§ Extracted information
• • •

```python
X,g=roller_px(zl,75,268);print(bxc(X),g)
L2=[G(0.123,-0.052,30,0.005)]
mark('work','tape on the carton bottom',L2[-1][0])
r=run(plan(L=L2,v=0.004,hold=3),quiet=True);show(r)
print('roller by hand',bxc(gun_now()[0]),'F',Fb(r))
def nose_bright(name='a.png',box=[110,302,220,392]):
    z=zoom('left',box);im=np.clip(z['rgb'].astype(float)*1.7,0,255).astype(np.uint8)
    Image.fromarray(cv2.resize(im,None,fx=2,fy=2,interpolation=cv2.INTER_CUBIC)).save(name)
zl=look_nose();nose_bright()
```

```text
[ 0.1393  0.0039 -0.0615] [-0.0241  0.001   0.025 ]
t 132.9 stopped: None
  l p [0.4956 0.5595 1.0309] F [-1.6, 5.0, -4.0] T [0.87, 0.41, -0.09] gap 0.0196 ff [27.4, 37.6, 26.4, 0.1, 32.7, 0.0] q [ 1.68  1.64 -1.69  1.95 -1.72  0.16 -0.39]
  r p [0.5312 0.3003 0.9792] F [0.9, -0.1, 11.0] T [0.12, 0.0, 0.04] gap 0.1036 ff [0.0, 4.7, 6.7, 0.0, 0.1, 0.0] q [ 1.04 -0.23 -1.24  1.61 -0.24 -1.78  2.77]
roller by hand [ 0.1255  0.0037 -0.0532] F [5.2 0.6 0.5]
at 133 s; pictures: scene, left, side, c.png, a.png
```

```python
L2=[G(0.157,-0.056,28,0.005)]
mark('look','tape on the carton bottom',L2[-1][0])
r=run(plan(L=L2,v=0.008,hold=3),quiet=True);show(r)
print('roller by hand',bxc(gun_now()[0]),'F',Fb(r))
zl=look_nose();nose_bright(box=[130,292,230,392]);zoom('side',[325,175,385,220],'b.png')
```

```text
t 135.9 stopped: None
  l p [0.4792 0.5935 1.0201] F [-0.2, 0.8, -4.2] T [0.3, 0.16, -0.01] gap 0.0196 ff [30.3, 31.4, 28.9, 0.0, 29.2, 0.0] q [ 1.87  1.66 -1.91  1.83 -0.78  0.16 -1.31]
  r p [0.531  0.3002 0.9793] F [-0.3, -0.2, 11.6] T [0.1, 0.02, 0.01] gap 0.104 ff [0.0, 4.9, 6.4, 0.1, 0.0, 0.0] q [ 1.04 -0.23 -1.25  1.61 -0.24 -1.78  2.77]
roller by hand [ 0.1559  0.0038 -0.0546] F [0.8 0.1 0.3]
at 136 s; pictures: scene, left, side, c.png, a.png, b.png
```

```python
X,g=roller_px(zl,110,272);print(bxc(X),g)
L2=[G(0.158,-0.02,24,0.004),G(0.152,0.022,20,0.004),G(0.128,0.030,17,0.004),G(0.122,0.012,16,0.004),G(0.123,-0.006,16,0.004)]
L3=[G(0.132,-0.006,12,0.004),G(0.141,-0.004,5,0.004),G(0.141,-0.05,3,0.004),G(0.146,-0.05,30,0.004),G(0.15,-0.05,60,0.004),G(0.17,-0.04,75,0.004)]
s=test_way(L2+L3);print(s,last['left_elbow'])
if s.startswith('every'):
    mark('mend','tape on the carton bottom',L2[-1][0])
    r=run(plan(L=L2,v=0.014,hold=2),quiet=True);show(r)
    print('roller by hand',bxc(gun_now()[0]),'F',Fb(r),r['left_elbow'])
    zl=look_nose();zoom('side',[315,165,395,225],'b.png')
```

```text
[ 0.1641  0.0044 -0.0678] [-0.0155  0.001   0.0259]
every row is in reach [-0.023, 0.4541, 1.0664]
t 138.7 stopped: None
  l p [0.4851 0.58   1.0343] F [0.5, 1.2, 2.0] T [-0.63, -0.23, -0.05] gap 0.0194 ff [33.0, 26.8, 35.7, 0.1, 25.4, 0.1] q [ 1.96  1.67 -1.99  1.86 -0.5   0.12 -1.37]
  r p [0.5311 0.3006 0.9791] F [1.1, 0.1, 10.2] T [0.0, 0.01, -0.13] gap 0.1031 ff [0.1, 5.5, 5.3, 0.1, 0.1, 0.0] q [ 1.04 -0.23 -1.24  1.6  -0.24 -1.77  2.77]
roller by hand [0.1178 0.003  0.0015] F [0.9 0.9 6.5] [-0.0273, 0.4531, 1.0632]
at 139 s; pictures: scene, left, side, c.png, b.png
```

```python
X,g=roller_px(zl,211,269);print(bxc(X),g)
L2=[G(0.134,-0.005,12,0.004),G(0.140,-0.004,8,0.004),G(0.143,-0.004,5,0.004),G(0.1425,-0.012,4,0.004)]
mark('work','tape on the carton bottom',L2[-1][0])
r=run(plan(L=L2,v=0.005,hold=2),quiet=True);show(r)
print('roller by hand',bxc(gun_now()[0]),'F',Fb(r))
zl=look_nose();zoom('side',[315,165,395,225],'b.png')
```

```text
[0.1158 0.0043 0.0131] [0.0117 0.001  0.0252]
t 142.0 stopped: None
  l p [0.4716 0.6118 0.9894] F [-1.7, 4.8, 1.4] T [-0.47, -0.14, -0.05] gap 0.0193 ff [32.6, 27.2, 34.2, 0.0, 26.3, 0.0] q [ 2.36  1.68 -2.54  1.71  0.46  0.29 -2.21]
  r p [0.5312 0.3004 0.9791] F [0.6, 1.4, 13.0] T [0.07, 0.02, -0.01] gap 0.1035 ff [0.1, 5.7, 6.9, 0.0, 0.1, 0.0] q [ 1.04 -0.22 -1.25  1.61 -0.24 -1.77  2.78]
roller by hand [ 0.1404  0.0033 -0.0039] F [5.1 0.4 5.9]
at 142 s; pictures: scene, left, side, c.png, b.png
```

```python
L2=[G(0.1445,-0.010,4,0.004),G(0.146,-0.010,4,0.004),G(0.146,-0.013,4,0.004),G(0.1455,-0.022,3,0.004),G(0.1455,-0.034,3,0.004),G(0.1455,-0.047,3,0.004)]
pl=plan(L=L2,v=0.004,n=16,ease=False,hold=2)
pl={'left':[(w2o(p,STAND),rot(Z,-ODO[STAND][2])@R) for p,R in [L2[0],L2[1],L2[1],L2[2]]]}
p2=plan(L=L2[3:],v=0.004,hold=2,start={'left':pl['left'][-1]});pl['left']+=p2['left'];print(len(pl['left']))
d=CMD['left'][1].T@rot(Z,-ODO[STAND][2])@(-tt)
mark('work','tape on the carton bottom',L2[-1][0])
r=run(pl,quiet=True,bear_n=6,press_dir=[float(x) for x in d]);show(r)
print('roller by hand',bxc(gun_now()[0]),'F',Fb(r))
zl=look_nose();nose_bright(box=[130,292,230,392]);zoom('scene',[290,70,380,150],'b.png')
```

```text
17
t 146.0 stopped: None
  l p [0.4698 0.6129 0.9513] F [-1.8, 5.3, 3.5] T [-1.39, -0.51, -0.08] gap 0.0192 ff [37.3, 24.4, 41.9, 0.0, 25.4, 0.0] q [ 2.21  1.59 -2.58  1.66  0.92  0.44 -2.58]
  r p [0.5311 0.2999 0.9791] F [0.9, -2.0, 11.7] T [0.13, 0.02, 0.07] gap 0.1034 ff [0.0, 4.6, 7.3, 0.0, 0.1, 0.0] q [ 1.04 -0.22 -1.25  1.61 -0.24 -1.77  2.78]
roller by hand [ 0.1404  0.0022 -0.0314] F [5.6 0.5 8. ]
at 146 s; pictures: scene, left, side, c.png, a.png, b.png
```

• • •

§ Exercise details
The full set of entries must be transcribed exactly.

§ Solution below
```python
X,g=roller_px(zl,75,268);print(bxc(X),g)
L2=[G(0.123,-0.052,30,0.005)]
mark('work','tape on the carton bottom',L2[-1][0])
r=run(plan(L=L2,v=0.004,hold=3),quiet=True);show(r)
print('roller by hand',bxc(gun_now()[0]),'F',Fb(r))
def nose_bright(name='a.png',box=[110,302,220,392]):
    z=zoom('left',box);im=np.clip(z['rgb'].astype(float)*1.7,0,255).astype(np.uint8)
    Image.fromarray(cv2.resize(im,None,fx=2,fy=2,interpolation=cv2.INTER_CUBIC)).save(name)
zl=look_nose();nose_bright()
```

```text
[ 0.1393  0.0039 -0.0615] [-0.0241  0.001   0.025 ]
t 132.9 stopped: None
  l p [0.4956 0.5595 1.0309] F [-1.6, 5.0, -4.0] T [0.87, 0.41, -0.09] gap 0.0196 ff [27.4, 37.6, 26.4, 0.1, 32.7, 0.0] q [ 1.68  1.64 -1.69  1.95 -1.72  0.16 -0.39]
  r p [0.5312 0.3003 0.9792] F [0.9, -0.1, 11.0] T [0.12, 0.0, 0.04] gap 0.1036 ff [0.0, 4.7, 6.7, 0.0, 0.1, 0.0] q [ 1.04 -0.23 -1.24  1.61 -0.24 -1.78  2.77]
roller by hand [ 0.1255  0.0037 -0.0532] F [5.2 0.6 0.5]
at 133 s; pictures: scene, left, side, c.png, a.png
```

```python
L2=[G(0.157,-0.056,28,0.005)]
mark('look','tape on the carton bottom',L2[-1][0])
r=run(plan(L=L2,v=0.008,hold=3),quiet=True);show(r)
print('roller by hand',bxc(gun_now()[0]),'F',Fb(r))
zl=look_nose();nose_bright(box=[130,292,230,392]);zoom('side',[325,175,385,220],'b.png')
```

```text
t 135.9 stopped: None
  l p [0.4792 0.5935 1.0201] F [-0.2, 0.8, -4.2] T [0.3, 0.16, -0.01] gap 0.0196 ff [30.3, 31.4, 28.9, 0.0, 29.2, 0.0] q [ 1.87  1.66 -1.91  1.83 -0.78  0.16 -1.31]
  r p [0.531  0.3002 0.9793] F [-0.3, -0.2, 11.6] T [0.1, 0.02, 0.01] gap 0.104 ff [0.0, 4.9, 6.4, 0.1, 0.0, 0.0] q [ 1.04 -0.23 -1.25  1.61 -0.24 -1.78  2.77]
roller by hand [ 0.1559  0.0038 -0.0546] F [0.8 0.1 0.3]
at 136 s; pictures: scene, left, side, c.png, a.png, b.png
```

```python
X,g=roller_px(zl,110,272);print(bxc(X),g)
L2=[G(0.158,-0.02,24,0.004),G(0.152,0.022,20,0.004),G(0.128,0.030,17,0.004),G(0.122,0.012,16,0.004),G(0.123,-0.006,16,0.004)]
L3=[G(0.132,-0.006,12,0.004),G(0.141,-0.004,5,0.004),G(0.141,-0.05,3,0.004),G(0.146,-0.05,30,0.004),G(0.15,-0.05,60,0.004),G(0.17,-0.04,75,0.004)]
s=test_way(L2+L3);print(s,last['left_elbow'])
if s.startswith('every'):
    mark('mend','tape on the carton bottom',L2[-1][0])
    r=run(plan(L=L2,v=0.014,hold=2),quiet=True);show(r)
    print('roller by hand',bxc(gun_now()[0]),'F',Fb(r),r['left_elbow'])
    zl=look_nose();zoom('side',[315,165,395,225],'b.png')
```

```text
[ 0.1641  0.0044 -0.0678] [-0.0155  0.001   0.0259]
every row is in reach [-0.023, 0.4541, 1.0664]
t 138.7 stopped: None
  l p [0.4851 0.58   1.0343] F [0.5, 1.2, 2.0] T [-0.63, -0.23, -0.05] gap 0.0194 ff [33.0, 26.8, 35.7, 0.1, 25.4, 0.1] q [ 1.96  1.67 -1.99  1.86 -0.5   0.12 -1.37]
  r p [0.5311 0.3006 0.9791] F [1.1, 0.1, 10.2] T [0.0, 0.01, -0.13] gap 0.1031 ff [0.1, 5.5, 5.3, 0.1, 0.1, 0.0] q [ 1.04 -0.23 -1.24  1.6  -0.24 -1.77  2.77]
roller by hand [0.1178 0.003  0.0015] F [0.9 0.9 6.5] [-0.0273, 0.4531, 1.0632]
at 139 s; pictures: scene, left, side, c.png, b.png
```

```python
X,g=roller_px(zl,211,269);print(bxc(X),g)
L2=[G(0.134,-0.005,12,0.004),G(0.140,-0.004,8,0.004),G(0.143,-0.004,5,0.004),G(0.1425,-0.012,4,0.004)]
mark('work','tape on the carton bottom',L2[-1][0])
r=run(plan(L=L2,v=0.005,hold=2),quiet=True);show(r)
print('roller by hand',bxc(gun_now()[0]),'F',Fb(r))
zl=look_nose();zoom('side',[315,165,395,225],'b.png')
```

```text
[0.1158 0.0043 0.0131] [0.0117 0.001  0.0252]
t 142.0 stopped: None
  l p [0.4716 0.6118 0.9894] F [-1.7, 4.8, 1.4] T [-0.47, -0.14, -0.05] gap 0.0193 ff [32.6, 27.2, 34.2, 0.0, 26.3, 0.0] q [ 2.36  1.68 -2.54  1.71  0.46  0.29 -2.21]
  r p [0.5312 0.3004 0.9791] F [0.6, 1.4, 13.0] T [0.07, 0.02, -0.01] gap 0.1035 ff [0.1, 5.7, 6.9, 0.0, 0.1, 0.0] q [ 1.04 -0.22 -1.25  1.61 -0.24 -1.77  2.78]
roller by hand [ 0.1404  0.0033 -0.0039] F [5.1 0.4 5.9]
at 142 s; pictures: scene, left, side, c.png, b.png
```

```python
L2=[G(0.1445,-0.010,4,0.004),G(0.146,-0.010,4,0.004),G(0.146,-0.013,4,0.004),G(0.1455,-0.022,3,0.004),G(0.1455,-0.034,3,0.004),G(0.1455,-0.047,3,0.004)]
pl=plan(L=L2,v=0.004,n=16,ease=False,hold=2)
pl={'left':[(w2o(p,STAND),rot(Z,-ODO[STAND][2])@R) for p,R in [L2[0],L2[1],L2[1],L2[2]]]}
p2=plan(L=L2[3:],v=0.004,hold=2,start={'left':pl['left'][-1]});pl['left']+=p2['left'];print(len(pl['left']))
d=CMD['left'][1].T@rot(Z,-ODO[STAND][2])@(-tt)
mark('work','tape on the carton bottom',L2[-1][0])
r=run(pl,quiet=True,bear_n=6,press_dir=[float(x) for x in d]);show(r)
print('roller by hand',bxc(gun_now()[0]),'F',Fb(r))
zl=look_nose();nose_bright(box=[130,292,230,392]);zoom('scene',[290,70,380,150],'b.png')
```

```text
17
t 146.0 stopped: None
  l p [0.4698 0.6129 0.9513] F [-1.8, 5.3, 3.5] T [-1.39, -0.51, -0.08] gap 0.0192 ff [37.3, 24.4, 41.9, 0.0, 25.4, 0.0] q [ 2.21  1.59 -2.58  1.66  0.92  0.44 -2.58]
  r p [0.5311 0.2999 0.9791] F [0.9, -2.0, 11.7] T [0.13, 0.02, 0.07] gap 0.1034 ff [0.0, 4.6, 7.3, 0.0, 0.1, 0.0] q [ 1.04 -0.22 -1.25  1.61 -0.24 -1.77  2.78]
roller by hand [ 0.1404  0.0022 -0.0314] F [5.6 0.5 8. ]
at 146 s; pictures: scene, left, side, c.png, a.png, b.png
```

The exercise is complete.